In the advance into Left-bank Ukraine, the division covered the 25th Guards Rifle Corps. It took part in the capture of Krasnohrad. Reaching the Dnieper southeast of Kremenchug, the 5th covered the crossing of the river and the capture and expansion of a bridgehead at Borodaivka on the right bank. 1181st Regiment commander Major Grigory Dernovsky, battery commander Senior Lieutenant Alexander Mikhailov, firing platoon commander Junior Lieutenant Pavel Morozov, and gun commander Senior Sergeant Alexander Zubarev received the title Hero of the Soviet Union for their actions in the fighting for the bridgehead. Morozov received the award posthumously. The 5th covered the corps during the Kirovograd Offensive in the fall, at Novoukrainka, Pervomaisk, Balta, Rîbnița, Bălți, and Botoșani during the spring Uman–Botoșani offensive, and Hârlău in the First Jassy–Kishinev offensive. Between November 1943 and July 1944, the division was credited with downing 151 enemy aircraft, destroying thirteen tanks and self-propelled guns, four halftracks, and ten pillboxes.

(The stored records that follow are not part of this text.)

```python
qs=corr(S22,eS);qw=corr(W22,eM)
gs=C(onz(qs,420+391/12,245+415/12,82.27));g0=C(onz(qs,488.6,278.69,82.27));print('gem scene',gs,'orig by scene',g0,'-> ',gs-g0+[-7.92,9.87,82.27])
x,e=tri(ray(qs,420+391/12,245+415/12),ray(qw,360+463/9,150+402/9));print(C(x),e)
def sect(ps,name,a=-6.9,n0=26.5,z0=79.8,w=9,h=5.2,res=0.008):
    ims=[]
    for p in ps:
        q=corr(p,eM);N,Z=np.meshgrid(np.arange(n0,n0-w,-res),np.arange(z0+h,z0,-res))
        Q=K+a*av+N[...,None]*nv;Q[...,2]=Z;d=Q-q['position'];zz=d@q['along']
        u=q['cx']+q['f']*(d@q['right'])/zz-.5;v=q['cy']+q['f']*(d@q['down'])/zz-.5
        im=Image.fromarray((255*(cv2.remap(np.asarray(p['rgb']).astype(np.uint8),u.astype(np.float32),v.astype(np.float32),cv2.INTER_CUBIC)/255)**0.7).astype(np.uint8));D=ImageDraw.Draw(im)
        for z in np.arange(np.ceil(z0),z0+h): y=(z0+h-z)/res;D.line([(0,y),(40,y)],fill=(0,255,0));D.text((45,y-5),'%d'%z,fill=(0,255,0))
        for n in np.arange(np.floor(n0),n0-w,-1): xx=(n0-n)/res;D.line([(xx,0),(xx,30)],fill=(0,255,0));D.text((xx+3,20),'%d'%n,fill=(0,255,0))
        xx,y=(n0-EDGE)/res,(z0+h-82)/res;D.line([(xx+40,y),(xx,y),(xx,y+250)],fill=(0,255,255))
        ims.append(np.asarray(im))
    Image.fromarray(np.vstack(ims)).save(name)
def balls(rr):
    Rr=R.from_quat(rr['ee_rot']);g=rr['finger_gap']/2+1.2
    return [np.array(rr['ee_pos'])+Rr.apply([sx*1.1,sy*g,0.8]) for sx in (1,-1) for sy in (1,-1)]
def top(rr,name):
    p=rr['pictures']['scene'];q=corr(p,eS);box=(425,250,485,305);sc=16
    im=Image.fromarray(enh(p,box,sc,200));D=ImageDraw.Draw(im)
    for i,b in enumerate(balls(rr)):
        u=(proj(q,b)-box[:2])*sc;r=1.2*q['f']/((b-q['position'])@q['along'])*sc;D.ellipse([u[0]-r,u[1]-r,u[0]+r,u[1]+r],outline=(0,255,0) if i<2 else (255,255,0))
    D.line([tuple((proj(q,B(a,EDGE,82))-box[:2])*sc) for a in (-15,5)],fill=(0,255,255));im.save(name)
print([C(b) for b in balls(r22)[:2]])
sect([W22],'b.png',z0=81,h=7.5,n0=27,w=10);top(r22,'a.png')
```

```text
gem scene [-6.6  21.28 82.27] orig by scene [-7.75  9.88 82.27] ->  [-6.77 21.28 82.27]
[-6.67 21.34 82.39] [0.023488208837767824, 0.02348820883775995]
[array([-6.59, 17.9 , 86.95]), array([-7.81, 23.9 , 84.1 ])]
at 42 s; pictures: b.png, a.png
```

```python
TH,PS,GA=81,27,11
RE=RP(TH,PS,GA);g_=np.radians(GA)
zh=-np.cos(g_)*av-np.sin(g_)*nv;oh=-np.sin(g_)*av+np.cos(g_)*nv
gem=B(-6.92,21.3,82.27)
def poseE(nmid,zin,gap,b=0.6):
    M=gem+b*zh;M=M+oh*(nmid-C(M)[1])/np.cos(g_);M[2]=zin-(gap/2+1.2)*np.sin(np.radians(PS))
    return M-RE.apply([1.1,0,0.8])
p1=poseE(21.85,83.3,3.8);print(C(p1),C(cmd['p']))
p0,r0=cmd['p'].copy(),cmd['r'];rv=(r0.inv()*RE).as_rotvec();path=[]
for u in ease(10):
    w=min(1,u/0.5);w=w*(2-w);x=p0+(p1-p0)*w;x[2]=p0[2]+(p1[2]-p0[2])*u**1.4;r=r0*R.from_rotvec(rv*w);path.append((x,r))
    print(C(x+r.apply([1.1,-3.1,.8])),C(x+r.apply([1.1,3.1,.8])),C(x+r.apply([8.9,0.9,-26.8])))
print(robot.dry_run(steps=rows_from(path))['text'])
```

The division fought in the Jassy–Kishinev Offensive in August and was awarded the Order of the Red Banner on 15 September for "exemplary fulfillment of command tasks", capturing Roman, Bacău, Bârlad, and Huși, and its "valor and courage". Colonel Viktor Okorokov took command of the division in September after it was awarded the Order of the Red Banner for its actions. The division covered the crossing of the Tisza during the Battle of Debrecen. On 20 October, Colonel Matvey Gushin took command of the division, part of the 7th Guards Army. In the Budapest Offensive, the 5th covered the troops of the army in the breakthrough of Axis defenses at Abony, the advance northeast of Budapest, the crossing of the Danube, and the encirclement of Axis troops in Budapest. The division was awarded the Order of Kutuzov, 2nd class, on 6 January 1945 in recognition of its performance in the breakthrough of the Axis defenses and the crossing of the Danube. The division then fought in the Siege of Budapest until February 1945. 743rd Regiment battery commander Senior Lieutenant Eduard Ayanyan was awarded the title Hero of the Soviet Union for his leadership of his battery in cooperation with infantry units in the Budapest street fighting. 1119th Regiment gun commander Yefreytor Vasily Chernoshein was made a Hero of the Soviet Union for helping to repulse a counterattack with direct fire from his gun on 9 January in the City Park area. The 5th fought in the Bratislava–Brno Offensive in March and April. For helping to capture Bratislava on 4 April, the division received the city's name as an honorific. The 5th ended the war in Czechoslovakia.

== Postwar ==
After the end of the war, the division was disbanded in September, still under Gushin's command.